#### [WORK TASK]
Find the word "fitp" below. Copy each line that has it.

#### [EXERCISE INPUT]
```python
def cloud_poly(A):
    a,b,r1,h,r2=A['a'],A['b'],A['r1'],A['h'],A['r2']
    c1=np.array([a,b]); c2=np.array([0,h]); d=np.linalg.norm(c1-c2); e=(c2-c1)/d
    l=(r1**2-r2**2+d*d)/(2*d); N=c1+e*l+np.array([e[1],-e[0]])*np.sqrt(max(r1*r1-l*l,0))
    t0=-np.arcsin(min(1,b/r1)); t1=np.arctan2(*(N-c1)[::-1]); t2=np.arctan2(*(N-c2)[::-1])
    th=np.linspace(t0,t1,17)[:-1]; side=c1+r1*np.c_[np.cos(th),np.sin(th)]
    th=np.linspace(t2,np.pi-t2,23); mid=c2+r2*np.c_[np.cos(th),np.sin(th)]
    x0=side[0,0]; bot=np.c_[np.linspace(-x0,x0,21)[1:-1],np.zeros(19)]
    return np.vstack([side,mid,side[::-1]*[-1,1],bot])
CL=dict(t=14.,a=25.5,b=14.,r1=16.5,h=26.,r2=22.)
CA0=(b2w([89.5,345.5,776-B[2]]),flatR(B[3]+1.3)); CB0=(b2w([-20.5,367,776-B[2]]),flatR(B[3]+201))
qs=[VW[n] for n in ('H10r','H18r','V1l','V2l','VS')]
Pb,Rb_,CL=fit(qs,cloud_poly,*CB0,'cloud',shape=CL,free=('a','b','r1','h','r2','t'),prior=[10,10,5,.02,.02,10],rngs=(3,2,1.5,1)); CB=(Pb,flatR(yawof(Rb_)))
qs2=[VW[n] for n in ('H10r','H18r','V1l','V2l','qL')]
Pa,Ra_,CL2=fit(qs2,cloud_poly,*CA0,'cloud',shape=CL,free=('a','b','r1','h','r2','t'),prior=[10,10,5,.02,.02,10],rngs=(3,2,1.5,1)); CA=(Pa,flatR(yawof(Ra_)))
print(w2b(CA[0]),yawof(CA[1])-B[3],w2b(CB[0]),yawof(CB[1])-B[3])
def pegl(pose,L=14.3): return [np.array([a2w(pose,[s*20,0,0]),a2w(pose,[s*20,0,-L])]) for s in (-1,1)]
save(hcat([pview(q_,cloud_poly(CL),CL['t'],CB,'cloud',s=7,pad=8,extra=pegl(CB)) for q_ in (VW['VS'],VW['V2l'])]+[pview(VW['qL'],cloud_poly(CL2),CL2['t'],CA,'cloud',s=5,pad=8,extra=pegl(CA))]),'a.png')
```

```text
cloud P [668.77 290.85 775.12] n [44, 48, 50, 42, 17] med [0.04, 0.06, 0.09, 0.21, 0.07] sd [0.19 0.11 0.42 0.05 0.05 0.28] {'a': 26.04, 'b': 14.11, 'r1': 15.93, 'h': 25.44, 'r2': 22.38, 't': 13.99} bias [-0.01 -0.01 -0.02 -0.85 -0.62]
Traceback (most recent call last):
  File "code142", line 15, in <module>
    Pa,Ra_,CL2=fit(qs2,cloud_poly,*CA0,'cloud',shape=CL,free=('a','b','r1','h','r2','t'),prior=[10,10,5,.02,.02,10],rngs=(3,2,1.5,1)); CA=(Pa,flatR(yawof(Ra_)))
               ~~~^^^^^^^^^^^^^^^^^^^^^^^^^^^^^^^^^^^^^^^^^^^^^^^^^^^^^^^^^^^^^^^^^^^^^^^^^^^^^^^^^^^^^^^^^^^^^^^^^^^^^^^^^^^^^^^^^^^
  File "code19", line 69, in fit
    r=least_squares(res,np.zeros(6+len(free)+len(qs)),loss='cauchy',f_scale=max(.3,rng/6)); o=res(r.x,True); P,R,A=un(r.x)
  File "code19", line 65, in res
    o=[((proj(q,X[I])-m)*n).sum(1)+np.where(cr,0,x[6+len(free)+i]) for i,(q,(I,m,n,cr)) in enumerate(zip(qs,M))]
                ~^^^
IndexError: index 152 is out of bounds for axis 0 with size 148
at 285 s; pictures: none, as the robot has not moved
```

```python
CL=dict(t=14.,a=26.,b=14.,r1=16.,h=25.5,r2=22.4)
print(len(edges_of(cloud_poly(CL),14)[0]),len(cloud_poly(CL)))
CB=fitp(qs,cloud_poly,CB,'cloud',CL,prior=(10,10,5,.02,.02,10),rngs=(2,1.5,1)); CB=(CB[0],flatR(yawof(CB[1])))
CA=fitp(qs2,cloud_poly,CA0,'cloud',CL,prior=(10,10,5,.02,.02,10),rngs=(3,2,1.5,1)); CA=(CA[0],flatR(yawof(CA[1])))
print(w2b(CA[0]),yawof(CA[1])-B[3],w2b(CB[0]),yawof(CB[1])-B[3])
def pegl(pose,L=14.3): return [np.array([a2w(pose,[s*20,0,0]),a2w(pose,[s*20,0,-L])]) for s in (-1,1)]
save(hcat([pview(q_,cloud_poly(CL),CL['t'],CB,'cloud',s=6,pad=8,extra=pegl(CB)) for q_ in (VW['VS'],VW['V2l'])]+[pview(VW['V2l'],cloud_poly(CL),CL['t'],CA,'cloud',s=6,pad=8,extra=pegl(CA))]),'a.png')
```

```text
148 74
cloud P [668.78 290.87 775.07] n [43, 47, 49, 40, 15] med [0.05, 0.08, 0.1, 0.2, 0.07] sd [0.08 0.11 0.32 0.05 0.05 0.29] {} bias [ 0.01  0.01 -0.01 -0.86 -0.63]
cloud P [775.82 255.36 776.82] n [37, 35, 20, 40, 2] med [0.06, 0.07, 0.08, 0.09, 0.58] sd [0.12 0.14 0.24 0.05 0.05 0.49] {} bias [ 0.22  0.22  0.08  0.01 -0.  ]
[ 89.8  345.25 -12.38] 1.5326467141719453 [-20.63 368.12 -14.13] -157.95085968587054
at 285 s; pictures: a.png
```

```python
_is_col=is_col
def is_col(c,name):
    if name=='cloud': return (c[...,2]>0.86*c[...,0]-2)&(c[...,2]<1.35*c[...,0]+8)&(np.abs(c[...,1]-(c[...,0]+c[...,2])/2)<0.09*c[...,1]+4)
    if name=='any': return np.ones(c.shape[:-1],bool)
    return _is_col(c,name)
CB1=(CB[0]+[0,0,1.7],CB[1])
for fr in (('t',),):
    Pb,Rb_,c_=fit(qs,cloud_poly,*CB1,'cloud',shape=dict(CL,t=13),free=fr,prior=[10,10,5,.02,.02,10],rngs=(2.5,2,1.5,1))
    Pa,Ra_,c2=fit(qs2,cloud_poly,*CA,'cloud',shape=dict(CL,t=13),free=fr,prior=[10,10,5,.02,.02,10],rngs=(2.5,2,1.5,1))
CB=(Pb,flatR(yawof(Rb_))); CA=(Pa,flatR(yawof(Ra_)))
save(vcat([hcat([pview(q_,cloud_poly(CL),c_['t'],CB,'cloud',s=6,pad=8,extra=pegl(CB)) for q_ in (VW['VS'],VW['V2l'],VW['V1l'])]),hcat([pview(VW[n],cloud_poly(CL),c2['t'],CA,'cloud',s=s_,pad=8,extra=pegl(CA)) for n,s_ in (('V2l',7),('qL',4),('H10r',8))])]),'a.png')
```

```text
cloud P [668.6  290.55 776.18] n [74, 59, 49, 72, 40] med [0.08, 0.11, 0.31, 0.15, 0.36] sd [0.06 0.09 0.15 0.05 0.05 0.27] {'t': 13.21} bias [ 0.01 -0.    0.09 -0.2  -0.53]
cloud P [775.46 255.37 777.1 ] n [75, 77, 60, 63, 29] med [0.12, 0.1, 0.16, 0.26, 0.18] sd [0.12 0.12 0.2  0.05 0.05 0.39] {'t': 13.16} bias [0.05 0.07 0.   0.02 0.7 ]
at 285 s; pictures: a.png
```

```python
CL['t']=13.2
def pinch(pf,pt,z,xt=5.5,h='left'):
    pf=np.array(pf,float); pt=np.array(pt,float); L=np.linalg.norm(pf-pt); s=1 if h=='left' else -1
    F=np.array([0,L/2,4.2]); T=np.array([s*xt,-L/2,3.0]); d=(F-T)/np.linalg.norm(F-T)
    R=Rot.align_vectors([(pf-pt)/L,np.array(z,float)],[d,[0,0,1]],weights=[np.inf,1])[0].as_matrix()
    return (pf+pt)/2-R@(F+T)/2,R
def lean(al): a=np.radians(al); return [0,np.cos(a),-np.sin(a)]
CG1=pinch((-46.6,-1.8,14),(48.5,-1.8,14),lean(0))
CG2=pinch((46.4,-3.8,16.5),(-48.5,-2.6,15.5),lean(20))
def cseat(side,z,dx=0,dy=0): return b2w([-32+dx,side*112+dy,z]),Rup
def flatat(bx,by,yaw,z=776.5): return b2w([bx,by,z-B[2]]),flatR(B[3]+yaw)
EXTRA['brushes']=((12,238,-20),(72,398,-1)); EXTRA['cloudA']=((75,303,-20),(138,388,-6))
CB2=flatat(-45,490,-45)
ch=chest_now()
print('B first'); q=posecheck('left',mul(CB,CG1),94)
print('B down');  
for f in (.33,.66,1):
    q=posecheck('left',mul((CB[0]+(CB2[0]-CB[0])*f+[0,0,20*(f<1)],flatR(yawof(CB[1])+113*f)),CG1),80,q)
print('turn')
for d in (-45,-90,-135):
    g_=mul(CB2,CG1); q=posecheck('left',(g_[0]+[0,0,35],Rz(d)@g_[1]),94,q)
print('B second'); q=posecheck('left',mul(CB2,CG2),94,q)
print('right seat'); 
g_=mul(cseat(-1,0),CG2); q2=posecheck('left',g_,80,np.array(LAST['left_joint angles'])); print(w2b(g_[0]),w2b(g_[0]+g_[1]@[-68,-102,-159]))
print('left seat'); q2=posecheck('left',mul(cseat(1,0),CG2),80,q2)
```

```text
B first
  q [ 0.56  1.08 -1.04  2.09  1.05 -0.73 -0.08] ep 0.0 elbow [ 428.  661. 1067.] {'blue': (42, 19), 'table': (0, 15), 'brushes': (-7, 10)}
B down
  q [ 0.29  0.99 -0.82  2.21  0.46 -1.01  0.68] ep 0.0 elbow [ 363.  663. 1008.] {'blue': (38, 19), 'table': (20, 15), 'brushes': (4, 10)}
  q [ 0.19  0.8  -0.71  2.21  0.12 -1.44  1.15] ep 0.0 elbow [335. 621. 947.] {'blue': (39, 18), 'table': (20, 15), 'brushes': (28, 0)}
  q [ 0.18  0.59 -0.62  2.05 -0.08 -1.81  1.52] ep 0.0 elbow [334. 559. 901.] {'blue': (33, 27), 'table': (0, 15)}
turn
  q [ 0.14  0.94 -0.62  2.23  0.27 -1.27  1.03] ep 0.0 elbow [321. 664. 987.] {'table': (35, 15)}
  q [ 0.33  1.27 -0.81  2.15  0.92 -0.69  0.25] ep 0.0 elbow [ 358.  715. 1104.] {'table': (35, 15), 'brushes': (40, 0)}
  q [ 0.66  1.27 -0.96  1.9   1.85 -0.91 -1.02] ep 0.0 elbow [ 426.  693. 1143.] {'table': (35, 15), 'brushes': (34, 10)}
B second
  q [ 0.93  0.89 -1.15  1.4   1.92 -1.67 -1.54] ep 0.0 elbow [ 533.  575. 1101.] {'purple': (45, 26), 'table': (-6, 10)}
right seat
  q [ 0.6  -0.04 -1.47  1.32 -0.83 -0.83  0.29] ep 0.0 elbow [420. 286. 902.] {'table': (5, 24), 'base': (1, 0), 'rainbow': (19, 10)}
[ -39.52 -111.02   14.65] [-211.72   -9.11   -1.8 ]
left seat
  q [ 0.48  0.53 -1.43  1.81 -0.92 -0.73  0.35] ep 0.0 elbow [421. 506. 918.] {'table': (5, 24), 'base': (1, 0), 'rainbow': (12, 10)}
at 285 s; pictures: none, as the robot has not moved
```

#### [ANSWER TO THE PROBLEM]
CB=fitp(qs,cloud_poly,CB,'cloud',CL,prior=(10,10,5,.02,.02,10),rngs=(2,1.5,1)); CB=(CB[0],flatR(yawof(CB[1])))
CA=fitp(qs2,cloud_poly,CA0,'cloud',CL,prior=(10,10,5,.02,.02,10),rngs=(3,2,1.5,1)); CA=(CA[0],flatR(yawof(CA[1])))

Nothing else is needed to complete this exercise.